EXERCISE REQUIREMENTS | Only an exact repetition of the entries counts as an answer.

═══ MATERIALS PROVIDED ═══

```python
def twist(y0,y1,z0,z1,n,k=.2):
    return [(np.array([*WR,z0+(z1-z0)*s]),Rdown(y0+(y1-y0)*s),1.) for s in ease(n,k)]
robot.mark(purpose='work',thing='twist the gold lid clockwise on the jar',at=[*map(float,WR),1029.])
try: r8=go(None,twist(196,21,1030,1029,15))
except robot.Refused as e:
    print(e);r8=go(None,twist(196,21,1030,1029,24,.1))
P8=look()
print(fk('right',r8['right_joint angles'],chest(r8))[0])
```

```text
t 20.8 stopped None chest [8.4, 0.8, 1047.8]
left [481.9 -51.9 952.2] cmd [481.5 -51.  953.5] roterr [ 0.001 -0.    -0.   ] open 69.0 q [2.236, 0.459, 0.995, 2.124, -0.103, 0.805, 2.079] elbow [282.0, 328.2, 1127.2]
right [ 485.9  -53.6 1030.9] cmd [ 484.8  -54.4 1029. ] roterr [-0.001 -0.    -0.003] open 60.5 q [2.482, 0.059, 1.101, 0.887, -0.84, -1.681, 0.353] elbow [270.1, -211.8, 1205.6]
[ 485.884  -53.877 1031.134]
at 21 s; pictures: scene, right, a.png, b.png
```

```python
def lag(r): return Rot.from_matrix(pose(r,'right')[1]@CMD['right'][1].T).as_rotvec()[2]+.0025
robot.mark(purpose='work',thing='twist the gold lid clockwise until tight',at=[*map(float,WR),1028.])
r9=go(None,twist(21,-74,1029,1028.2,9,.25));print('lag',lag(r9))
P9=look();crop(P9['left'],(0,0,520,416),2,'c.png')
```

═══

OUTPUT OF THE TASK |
```python
def twist(y0,y1,z0,z1,n,k=.2):
    return [(np.array([*WR,z0+(z1-z0)*s]),Rdown(y0+(y1-y0)*s),1.) for s in ease(n,k)]
robot.mark(purpose='work',thing='twist the gold lid clockwise on the jar',at=[*map(float,WR),1029.])
try: r8=go(None,twist(196,21,1030,1029,15))
except robot.Refused as e:
    print(e);r8=go(None,twist(196,21,1030,1029,24,.1))
P8=look()
print(fk('right',r8['right_joint angles'],chest(r8))[0])
```

```text
t 20.8 stopped None chest [8.4, 0.8, 1047.8]
left [481.9 -51.9 952.2] cmd [481.5 -51.  953.5] roterr [ 0.001 -0.    -0.   ] open 69.0 q [2.236, 0.459, 0.995, 2.124, -0.103, 0.805, 2.079] elbow [282.0, 328.2, 1127.2]
right [ 485.9  -53.6 1030.9] cmd [ 484.8  -54.4 1029. ] roterr [-0.001 -0.    -0.003] open 60.5 q [2.482, 0.059, 1.101, 0.887, -0.84, -1.681, 0.353] elbow [270.1, -211.8, 1205.6]
[ 485.884  -53.877 1031.134]
at 21 s; pictures: scene, right, a.png, b.png
```

```python
def lag(r): return Rot.from_matrix(pose(r,'right')[1]@CMD['right'][1].T).as_rotvec()[2]+.0025
robot.mark(purpose='work',thing='twist the gold lid clockwise until tight',at=[*map(float,WR),1028.])
r9=go(None,twist(21,-74,1029,1028.2,9,.25));print('lag',lag(r9))
P9=look();crop(P9['left'],(0,0,520,416),2,'c.png')
```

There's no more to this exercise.